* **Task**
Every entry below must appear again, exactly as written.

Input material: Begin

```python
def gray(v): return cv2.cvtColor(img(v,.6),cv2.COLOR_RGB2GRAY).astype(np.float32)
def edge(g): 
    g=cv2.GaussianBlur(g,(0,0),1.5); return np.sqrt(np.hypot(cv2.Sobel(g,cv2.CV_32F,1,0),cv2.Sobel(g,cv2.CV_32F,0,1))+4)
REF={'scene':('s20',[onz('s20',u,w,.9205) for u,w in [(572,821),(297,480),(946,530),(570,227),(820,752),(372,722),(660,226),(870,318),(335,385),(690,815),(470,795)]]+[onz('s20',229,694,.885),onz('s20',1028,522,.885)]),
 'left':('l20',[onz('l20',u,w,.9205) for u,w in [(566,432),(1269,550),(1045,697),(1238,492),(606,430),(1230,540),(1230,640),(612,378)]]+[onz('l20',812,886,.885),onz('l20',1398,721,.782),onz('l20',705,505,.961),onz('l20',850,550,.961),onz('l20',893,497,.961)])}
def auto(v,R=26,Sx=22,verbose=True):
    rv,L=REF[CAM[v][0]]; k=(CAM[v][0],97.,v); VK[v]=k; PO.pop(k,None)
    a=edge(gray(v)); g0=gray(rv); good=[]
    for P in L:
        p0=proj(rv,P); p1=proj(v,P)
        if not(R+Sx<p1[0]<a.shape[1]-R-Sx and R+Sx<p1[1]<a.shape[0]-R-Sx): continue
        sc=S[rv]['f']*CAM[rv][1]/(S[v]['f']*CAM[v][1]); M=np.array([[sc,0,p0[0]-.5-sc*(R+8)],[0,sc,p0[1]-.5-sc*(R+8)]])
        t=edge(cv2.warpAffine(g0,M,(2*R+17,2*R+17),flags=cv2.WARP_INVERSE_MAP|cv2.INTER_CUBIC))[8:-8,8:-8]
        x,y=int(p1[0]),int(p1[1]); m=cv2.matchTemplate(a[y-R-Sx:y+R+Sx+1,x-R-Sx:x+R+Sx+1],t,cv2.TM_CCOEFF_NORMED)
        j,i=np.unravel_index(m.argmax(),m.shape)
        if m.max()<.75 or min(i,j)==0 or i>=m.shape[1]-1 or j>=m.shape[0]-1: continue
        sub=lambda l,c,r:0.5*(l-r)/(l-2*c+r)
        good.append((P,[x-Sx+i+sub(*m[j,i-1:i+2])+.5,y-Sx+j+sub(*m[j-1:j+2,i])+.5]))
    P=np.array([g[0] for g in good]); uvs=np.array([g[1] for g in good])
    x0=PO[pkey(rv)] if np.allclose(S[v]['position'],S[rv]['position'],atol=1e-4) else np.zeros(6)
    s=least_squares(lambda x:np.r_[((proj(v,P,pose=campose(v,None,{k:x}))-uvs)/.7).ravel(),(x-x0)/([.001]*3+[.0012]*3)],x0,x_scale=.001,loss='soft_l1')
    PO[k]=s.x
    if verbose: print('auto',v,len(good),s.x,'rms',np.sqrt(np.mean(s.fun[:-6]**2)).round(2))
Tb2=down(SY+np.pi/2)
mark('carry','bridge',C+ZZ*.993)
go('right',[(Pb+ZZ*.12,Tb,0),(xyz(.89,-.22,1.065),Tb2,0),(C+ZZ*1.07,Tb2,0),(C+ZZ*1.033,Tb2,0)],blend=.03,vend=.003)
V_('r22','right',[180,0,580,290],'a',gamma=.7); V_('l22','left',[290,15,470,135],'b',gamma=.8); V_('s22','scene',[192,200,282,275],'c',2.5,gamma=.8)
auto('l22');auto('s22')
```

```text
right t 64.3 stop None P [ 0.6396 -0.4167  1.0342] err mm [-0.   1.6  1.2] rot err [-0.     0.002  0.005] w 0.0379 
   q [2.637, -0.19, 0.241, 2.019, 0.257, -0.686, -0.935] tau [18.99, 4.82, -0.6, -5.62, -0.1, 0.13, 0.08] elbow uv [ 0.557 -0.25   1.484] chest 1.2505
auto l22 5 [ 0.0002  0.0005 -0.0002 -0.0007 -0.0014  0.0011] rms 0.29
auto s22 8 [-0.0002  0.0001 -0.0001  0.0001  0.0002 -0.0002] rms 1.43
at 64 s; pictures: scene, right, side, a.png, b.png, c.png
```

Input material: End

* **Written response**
```python
def gray(v): return cv2.cvtColor(img(v,.6),cv2.COLOR_RGB2GRAY).astype(np.float32)
def edge(g): 
    g=cv2.GaussianBlur(g,(0,0),1.5); return np.sqrt(np.hypot(cv2.Sobel(g,cv2.CV_32F,1,0),cv2.Sobel(g,cv2.CV_32F,0,1))+4)
REF={'scene':('s20',[onz('s20',u,w,.9205) for u,w in [(572,821),(297,480),(946,530),(570,227),(820,752),(372,722),(660,226),(870,318),(335,385),(690,815),(470,795)]]+[onz('s20',229,694,.885),onz('s20',1028,522,.885)]),
 'left':('l20',[onz('l20',u,w,.9205) for u,w in [(566,432),(1269,550),(1045,697),(1238,492),(606,430),(1230,540),(1230,640),(612,378)]]+[onz('l20',812,886,.885),onz('l20',1398,721,.782),onz('l20',705,505,.961),onz('l20',850,550,.961),onz('l20',893,497,.961)])}
def auto(v,R=26,Sx=22,verbose=True):
    rv,L=REF[CAM[v][0]]; k=(CAM[v][0],97.,v); VK[v]=k; PO.pop(k,None)
    a=edge(gray(v)); g0=gray(rv); good=[]
    for P in L:
        p0=proj(rv,P); p1=proj(v,P)
        if not(R+Sx<p1[0]<a.shape[1]-R-Sx and R+Sx<p1[1]<a.shape[0]-R-Sx): continue
        sc=S[rv]['f']*CAM[rv][1]/(S[v]['f']*CAM[v][1]); M=np.array([[sc,0,p0[0]-.5-sc*(R+8)],[0,sc,p0[1]-.5-sc*(R+8)]])
        t=edge(cv2.warpAffine(g0,M,(2*R+17,2*R+17),flags=cv2.WARP_INVERSE_MAP|cv2.INTER_CUBIC))[8:-8,8:-8]
        x,y=int(p1[0]),int(p1[1]); m=cv2.matchTemplate(a[y-R-Sx:y+R+Sx+1,x-R-Sx:x+R+Sx+1],t,cv2.TM_CCOEFF_NORMED)
        j,i=np.unravel_index(m.argmax(),m.shape)
        if m.max()<.75 or min(i,j)==0 or i>=m.shape[1]-1 or j>=m.shape[0]-1: continue
        sub=lambda l,c,r:0.5*(l-r)/(l-2*c+r)
        good.append((P,[x-Sx+i+sub(*m[j,i-1:i+2])+.5,y-Sx+j+sub(*m[j-1:j+2,i])+.5]))
    P=np.array([g[0] for g in good]); uvs=np.array([g[1] for g in good])
    x0=PO[pkey(rv)] if np.allclose(S[v]['position'],S[rv]['position'],atol=1e-4) else np.zeros(6)
    s=least_squares(lambda x:np.r_[((proj(v,P,pose=campose(v,None,{k:x}))-uvs)/.7).ravel(),(x-x0)/([.001]*3+[.0012]*3)],x0,x_scale=.001,loss='soft_l1')
    PO[k]=s.x
    if verbose: print('auto',v,len(good),s.x,'rms',np.sqrt(np.mean(s.fun[:-6]**2)).round(2))
Tb2=down(SY+np.pi/2)
mark('carry','bridge',C+ZZ*.993)
go('right',[(Pb+ZZ*.12,Tb,0),(xyz(.89,-.22,1.065),Tb2,0),(C+ZZ*1.07,Tb2,0),(C+ZZ*1.033,Tb2,0)],blend=.03,vend=.003)
V_('r22','right',[180,0,580,290],'a',gamma=.7); V_('l22','left',[290,15,470,135],'b',gamma=.8); V_('s22','scene',[192,200,282,275],'c',2.5,gamma=.8)
auto('l22');auto('s22')
```

```text
right t 64.3 stop None P [ 0.6396 -0.4167  1.0342] err mm [-0.   1.6  1.2] rot err [-0.     0.002  0.005] w 0.0379 
   q [2.637, -0.19, 0.241, 2.019, 0.257, -0.686, -0.935] tau [18.99, 4.82, -0.6, -5.62, -0.1, 0.13, 0.08] elbow uv [ 0.557 -0.25   1.484] chest 1.2505
auto l22 5 [ 0.0002  0.0005 -0.0002 -0.0007 -0.0014  0.0011] rms 0.29
auto s22 8 [-0.0002  0.0001 -0.0001  0.0001  0.0002 -0.0002] rms 1.43
at 64 s; pictures: scene, right, side, a.png, b.png, c.png
```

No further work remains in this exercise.